Chapter 51 - Electronic solvation dynamics in non-polar supercritical fluids

Abstract

Solvation dynamics is usually investigated by following in “real time” the response of the medium to an impulsive redistribution of charge of a solute. Experimentally, short pulse excitation of a chromophore creates instantaneously a “new” molecule, to which the surrounding solvent molecules respond. Contrary to liquids, studies of non-polar solvation dynamics in supercritical fluids (SCFs) are very rare and a molecular level description of the solvation process is still needed. In particular, the strong local density fluctuations appearing near the critical point, which are responsible for most of the unusual solvation properties of SCFs, may influence significantly the solute-solvent structural and dynamical properties. This chapter investigates SC Argon as a model non-polar solvent.
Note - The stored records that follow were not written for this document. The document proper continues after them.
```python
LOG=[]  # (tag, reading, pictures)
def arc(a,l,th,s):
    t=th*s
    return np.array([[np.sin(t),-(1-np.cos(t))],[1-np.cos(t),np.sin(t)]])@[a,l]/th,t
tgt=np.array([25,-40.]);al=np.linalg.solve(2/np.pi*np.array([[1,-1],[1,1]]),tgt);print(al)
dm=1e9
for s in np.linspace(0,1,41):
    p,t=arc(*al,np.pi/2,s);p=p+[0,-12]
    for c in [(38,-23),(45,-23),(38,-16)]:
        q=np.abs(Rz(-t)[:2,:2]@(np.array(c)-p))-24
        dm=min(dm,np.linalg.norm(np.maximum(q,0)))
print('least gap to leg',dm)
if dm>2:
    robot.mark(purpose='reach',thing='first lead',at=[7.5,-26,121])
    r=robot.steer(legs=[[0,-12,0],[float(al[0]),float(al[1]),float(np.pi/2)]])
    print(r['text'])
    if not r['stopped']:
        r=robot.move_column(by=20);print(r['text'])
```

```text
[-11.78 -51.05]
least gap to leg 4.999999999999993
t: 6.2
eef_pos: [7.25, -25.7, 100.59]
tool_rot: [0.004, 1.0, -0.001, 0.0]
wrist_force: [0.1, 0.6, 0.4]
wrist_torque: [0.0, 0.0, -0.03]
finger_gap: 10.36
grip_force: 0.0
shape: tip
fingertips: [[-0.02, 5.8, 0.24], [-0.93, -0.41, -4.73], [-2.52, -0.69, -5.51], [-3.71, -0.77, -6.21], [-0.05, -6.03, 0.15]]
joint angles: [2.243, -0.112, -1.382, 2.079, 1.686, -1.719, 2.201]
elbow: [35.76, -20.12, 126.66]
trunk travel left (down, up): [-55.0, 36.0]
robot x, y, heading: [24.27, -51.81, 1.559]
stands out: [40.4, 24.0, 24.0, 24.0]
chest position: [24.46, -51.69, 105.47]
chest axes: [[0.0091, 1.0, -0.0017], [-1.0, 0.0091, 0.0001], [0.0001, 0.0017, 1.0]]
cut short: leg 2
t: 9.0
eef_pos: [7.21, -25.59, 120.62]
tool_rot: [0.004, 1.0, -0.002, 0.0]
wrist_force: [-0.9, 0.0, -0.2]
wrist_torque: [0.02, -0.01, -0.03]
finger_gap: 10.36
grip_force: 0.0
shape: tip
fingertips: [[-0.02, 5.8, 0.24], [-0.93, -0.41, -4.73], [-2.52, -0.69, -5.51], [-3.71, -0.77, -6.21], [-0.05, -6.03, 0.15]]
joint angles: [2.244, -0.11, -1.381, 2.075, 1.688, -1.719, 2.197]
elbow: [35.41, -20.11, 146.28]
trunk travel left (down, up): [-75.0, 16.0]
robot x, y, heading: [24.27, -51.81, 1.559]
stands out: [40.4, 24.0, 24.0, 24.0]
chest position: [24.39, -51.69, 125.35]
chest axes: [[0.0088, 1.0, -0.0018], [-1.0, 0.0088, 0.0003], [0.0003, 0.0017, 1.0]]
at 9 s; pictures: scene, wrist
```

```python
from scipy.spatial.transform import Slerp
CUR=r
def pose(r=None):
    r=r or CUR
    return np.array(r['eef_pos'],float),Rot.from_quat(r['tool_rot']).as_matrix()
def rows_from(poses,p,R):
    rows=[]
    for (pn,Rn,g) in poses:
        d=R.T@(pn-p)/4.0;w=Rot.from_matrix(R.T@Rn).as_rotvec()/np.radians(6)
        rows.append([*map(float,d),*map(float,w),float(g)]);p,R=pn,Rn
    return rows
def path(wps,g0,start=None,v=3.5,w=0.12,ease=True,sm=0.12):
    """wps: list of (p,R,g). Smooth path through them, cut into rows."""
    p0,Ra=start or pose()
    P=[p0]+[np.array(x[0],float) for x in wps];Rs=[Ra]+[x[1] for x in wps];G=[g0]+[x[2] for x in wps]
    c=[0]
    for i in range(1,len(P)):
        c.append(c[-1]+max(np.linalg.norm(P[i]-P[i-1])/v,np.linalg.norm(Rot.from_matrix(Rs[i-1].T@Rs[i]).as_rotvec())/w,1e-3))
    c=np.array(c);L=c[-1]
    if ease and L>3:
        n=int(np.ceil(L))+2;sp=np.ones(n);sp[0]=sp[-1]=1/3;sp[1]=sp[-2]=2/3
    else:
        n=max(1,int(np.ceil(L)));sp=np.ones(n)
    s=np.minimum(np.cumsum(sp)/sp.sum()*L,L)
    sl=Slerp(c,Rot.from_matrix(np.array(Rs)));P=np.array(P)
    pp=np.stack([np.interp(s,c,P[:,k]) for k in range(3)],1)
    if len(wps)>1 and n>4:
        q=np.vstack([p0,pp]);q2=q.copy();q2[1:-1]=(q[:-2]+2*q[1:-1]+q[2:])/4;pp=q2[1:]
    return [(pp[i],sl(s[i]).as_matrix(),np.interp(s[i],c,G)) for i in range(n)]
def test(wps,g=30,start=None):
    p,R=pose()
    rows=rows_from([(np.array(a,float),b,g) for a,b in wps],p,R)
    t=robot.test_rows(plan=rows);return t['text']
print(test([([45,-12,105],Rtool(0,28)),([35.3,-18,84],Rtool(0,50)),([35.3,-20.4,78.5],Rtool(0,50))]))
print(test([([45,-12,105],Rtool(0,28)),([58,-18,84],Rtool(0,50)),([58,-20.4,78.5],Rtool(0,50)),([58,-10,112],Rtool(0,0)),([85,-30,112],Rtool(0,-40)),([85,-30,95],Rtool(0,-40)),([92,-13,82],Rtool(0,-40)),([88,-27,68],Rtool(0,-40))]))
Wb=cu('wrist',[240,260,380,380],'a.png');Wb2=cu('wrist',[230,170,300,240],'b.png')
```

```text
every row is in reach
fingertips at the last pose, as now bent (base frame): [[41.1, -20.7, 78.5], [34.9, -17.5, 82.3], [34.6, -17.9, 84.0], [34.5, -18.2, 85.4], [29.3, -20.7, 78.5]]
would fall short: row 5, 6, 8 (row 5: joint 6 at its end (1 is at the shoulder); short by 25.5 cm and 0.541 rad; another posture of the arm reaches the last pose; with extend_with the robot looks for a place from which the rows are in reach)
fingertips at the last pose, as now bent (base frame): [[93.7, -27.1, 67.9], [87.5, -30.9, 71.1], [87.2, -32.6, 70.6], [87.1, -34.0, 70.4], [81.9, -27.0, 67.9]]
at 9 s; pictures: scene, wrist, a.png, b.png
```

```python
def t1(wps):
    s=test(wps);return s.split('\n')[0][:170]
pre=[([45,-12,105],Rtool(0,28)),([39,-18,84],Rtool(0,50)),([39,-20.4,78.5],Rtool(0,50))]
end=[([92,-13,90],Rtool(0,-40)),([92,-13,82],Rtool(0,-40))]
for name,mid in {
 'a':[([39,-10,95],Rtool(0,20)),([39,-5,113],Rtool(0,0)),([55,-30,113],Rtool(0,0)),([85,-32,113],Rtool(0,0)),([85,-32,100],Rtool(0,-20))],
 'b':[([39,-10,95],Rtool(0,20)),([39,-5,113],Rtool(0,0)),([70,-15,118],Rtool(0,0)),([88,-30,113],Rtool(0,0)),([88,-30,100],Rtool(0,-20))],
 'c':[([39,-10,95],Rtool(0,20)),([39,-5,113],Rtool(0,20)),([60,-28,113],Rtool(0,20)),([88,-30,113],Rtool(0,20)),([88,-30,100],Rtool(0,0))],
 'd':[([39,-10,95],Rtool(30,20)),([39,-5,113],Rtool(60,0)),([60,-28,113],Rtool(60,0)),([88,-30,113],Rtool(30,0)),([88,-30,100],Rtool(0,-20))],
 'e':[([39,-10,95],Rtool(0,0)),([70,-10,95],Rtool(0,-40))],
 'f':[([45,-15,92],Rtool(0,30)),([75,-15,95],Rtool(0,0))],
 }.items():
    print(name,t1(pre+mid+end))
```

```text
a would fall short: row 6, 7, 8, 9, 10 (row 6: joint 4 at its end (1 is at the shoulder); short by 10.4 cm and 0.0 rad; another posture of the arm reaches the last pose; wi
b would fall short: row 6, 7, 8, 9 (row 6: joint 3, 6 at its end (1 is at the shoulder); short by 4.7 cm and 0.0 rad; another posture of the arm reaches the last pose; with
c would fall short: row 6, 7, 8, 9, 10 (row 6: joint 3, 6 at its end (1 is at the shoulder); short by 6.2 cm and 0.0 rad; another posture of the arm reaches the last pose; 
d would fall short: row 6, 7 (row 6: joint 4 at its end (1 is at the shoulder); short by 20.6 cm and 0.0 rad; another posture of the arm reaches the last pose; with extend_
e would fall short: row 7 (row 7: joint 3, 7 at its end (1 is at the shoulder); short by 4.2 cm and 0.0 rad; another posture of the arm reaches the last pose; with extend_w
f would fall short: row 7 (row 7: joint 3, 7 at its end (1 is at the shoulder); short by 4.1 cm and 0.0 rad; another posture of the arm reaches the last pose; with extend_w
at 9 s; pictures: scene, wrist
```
Rydberg states are used to get an insight into the non-polar solvation dynamics. This chapter investigates, experimentally, steady-state (absorption and fluorescence) spectroscopy of the Rydberg transition over a wide range of thermodynamical conditions in the Ar supercritical (SC) domain. Then, molecular dynamics (MD) simulations, whose validity is checked by reproducing the steady-state spectroscopic observables, are used to explore the details of structural rearrangements and solvation dynamics upon excitation of a Rydberg state. In particular, the influence of the near-critical local density fluctuations on solvation dynamics is analyzed.